- Securities held to maturity
Held-to-maturity securities comprise debt securities that are intended to be held to maturity, and can be held to maturity. They are measured at cost upon initial recognition, which is equal to fair value at the time of acquisition. Subsequent measurement is performed at acquisition cost carried forward. A write-down is recognised in profit or loss in the case of permanent impairment.
- Segment reporting
Presentation of the consolidated financial statements broken down according to the property and casualty insurance, life insurance, and health insurance areas as primary segments, and according to regions as secondary segments.
- Single premium
A special type of premium payment used for life insurance. A (high) amount is paid as a single premium at the start of the policy.
- Solvency II
Solvency II is a fundamental reform of insurance supervisory law in Europe, particularly solvency regulations relating to the capital adequacy of insurance companies. Solvency II is intended to create methods for the riskbased management of the total solvency of insurance companies. The static system for determining capital adequacy currently in effect will be replaced by a riskbased system, which goes beyond the current capital adequacy provisions of the Insurance Supervision Act to also take into account, in particular, qualitative factors (e.g. internal risk management).
- Standard & Poor's
Standard & Poor's is an internationally recognised rating agency. It analyses and evaluates companies, countries and bonds, among other things.

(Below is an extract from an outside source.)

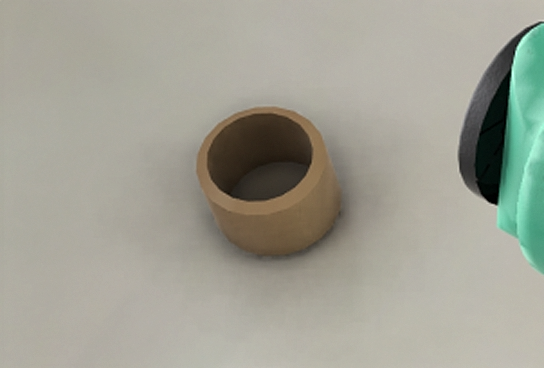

It uses its own rating scale, which ranges from AAA for the highest category to CC for the lowest when rating the financial strength of insurance companies. The ratings can be modified by adding a plus or minus sign.
- Stress test
Stress tests are a special form of scenario analysis. The objective is to arrive at a quantitative assessment of the potential losses incurred by portfolios in the event of extreme market fluctuations.